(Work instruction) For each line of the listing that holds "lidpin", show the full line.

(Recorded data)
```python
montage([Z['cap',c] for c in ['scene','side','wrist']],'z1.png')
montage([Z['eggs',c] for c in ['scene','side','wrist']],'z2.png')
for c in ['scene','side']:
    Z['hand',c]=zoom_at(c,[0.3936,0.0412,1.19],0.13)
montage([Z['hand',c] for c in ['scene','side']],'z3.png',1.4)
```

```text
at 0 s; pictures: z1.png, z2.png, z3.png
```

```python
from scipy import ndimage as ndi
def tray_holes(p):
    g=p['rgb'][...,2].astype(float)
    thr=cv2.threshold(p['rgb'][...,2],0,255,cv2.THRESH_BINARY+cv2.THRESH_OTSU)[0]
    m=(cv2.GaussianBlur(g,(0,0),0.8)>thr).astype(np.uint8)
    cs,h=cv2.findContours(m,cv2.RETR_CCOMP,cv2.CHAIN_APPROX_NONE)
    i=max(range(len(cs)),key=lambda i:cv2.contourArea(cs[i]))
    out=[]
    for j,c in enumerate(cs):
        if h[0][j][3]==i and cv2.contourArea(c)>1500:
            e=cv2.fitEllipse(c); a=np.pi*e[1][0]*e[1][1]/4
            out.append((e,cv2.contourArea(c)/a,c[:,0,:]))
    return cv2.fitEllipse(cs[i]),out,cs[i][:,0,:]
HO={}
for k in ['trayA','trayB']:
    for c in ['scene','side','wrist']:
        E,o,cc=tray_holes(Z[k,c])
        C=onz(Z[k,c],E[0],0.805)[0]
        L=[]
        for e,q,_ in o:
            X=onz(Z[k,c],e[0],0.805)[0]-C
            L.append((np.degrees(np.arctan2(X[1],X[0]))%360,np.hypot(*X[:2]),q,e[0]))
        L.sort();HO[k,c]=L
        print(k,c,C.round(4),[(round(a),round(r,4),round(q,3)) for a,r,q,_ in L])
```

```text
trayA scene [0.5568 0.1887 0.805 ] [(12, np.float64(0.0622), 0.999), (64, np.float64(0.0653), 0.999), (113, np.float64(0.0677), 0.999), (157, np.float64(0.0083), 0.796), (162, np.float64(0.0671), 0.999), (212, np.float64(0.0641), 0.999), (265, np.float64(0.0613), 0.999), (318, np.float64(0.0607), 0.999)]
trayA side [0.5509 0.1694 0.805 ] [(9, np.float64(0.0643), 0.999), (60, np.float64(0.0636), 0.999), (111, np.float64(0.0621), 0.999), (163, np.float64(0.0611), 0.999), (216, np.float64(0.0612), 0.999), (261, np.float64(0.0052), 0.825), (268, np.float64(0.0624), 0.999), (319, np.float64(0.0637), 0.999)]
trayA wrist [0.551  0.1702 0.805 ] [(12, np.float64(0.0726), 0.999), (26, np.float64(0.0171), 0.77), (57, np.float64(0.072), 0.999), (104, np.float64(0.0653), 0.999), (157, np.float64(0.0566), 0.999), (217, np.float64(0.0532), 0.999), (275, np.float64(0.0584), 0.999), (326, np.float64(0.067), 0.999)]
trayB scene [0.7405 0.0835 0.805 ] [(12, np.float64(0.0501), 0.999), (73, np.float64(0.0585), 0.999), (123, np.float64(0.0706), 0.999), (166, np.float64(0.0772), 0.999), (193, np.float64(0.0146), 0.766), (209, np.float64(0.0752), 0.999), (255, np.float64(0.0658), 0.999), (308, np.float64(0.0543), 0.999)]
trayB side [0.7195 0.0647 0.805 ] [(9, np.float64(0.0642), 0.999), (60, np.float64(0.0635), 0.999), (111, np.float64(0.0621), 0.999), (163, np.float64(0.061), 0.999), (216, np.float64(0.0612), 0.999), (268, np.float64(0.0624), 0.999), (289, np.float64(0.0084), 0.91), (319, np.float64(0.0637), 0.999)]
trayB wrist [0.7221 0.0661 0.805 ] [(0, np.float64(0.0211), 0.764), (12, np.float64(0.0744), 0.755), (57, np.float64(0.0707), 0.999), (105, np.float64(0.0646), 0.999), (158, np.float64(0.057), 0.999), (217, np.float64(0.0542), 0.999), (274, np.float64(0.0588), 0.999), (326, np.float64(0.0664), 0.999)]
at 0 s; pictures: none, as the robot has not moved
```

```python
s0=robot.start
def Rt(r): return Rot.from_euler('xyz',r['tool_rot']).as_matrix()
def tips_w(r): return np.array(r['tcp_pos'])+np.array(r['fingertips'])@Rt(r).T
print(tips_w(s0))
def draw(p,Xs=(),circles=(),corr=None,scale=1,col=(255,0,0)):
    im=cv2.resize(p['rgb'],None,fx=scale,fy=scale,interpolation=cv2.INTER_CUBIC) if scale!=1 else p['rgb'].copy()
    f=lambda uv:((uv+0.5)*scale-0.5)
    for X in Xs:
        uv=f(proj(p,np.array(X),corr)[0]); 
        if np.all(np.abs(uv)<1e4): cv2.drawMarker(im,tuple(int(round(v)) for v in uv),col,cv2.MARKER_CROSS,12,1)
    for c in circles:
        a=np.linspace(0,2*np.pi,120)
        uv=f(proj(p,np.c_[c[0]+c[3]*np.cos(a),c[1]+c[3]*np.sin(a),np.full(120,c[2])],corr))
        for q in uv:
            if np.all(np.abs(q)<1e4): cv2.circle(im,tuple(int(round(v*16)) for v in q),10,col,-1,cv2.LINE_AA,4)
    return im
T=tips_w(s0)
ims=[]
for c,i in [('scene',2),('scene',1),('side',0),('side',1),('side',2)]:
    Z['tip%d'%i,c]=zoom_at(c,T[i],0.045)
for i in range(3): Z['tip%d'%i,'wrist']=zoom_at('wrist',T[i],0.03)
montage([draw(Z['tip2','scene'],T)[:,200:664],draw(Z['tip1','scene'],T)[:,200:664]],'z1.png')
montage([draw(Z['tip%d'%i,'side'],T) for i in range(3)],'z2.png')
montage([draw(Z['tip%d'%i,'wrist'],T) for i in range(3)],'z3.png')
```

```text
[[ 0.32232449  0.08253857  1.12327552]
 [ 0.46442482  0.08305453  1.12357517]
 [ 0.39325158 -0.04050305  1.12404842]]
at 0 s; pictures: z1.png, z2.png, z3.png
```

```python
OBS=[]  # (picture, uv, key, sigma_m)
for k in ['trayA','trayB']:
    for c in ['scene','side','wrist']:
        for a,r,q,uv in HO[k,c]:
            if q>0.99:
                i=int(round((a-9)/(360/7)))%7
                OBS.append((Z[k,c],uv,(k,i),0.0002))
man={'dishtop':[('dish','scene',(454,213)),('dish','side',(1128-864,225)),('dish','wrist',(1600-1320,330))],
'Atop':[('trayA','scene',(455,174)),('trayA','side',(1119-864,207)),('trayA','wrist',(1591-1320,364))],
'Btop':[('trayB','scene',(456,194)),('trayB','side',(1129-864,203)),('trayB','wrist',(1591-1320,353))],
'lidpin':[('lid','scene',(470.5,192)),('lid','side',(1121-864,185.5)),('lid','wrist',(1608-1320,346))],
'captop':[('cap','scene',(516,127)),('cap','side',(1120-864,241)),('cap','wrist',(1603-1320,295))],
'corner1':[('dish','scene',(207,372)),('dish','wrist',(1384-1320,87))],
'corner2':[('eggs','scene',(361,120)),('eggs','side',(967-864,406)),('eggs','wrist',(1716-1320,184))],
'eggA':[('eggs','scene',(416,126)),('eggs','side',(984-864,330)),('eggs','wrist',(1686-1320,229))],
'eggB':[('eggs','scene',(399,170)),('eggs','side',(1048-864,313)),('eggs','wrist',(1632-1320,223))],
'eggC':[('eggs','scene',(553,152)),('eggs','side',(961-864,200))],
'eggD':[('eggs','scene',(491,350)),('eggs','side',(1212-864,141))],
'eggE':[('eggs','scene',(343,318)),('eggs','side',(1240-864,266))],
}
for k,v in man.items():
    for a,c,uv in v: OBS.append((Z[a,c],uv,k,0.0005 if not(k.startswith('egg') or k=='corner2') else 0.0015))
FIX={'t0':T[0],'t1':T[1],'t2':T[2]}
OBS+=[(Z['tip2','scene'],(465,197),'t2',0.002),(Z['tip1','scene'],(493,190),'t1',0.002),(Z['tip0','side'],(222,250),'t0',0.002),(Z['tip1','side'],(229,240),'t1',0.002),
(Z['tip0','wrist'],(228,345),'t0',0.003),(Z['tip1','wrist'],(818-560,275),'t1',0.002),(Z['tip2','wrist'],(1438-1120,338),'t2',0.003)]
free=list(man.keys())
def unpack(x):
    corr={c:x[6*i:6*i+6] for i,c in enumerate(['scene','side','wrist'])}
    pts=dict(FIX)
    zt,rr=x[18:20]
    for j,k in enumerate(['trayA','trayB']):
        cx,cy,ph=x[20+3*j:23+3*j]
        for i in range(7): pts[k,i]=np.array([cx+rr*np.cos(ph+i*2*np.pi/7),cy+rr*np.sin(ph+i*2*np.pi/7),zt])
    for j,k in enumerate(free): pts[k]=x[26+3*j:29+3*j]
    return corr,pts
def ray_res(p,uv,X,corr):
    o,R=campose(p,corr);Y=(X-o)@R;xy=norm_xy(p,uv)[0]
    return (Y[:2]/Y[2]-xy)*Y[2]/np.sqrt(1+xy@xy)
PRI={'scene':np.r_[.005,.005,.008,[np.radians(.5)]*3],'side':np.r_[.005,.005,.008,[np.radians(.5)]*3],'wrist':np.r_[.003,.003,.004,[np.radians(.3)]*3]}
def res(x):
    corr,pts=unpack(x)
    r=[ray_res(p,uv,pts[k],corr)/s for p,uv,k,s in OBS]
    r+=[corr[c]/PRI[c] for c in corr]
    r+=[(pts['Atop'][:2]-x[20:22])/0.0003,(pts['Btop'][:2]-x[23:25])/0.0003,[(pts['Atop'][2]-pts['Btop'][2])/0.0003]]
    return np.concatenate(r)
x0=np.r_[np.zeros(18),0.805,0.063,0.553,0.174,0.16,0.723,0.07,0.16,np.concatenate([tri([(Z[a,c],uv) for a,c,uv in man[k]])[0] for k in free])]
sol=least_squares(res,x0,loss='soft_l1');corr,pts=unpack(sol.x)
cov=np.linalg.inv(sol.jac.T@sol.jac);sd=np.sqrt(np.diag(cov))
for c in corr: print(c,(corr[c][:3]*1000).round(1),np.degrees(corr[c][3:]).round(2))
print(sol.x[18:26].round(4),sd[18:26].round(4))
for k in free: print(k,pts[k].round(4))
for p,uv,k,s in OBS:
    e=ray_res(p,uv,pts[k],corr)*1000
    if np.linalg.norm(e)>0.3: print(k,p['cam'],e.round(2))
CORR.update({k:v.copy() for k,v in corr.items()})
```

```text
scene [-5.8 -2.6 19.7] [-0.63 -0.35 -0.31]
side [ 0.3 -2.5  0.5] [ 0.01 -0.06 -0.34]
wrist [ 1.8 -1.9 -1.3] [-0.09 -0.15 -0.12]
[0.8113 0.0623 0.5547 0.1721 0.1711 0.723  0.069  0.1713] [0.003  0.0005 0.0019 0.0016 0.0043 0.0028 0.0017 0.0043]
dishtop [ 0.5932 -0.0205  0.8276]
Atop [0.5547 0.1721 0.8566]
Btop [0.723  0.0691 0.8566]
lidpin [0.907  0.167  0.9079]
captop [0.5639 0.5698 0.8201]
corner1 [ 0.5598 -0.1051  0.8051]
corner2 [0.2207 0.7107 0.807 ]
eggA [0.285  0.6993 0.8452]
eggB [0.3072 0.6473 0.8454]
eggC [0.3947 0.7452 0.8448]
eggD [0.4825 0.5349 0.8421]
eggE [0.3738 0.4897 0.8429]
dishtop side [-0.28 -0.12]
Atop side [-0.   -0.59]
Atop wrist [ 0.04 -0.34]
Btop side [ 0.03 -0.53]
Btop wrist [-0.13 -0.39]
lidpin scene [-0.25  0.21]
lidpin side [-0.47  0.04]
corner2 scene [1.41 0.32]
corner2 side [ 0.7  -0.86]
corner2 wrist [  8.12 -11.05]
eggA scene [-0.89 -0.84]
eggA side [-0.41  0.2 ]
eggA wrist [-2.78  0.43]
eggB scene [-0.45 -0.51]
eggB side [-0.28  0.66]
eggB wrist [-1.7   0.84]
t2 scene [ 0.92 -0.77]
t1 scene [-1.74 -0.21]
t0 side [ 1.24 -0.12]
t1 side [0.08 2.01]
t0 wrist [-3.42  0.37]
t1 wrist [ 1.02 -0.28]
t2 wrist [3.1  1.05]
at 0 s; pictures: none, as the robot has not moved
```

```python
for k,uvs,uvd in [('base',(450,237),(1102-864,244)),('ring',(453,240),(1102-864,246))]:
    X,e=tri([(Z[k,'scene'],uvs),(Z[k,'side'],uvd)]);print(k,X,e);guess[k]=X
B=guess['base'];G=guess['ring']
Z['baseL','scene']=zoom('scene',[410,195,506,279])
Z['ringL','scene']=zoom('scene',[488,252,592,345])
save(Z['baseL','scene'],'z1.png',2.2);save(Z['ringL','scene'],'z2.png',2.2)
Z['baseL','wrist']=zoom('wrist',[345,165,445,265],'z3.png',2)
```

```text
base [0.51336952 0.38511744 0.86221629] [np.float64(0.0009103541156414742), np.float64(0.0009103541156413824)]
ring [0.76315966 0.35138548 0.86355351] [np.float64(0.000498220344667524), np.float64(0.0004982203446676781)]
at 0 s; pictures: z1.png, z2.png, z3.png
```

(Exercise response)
'lidpin':[('lid','scene',(470.5,192)),('lid','side',(1121-864,185.5)),('lid','wrist',(1608-1320,346))],
lidpin [0.907  0.167  0.9079]
lidpin scene [-0.25  0.21]
lidpin side [-0.47  0.04]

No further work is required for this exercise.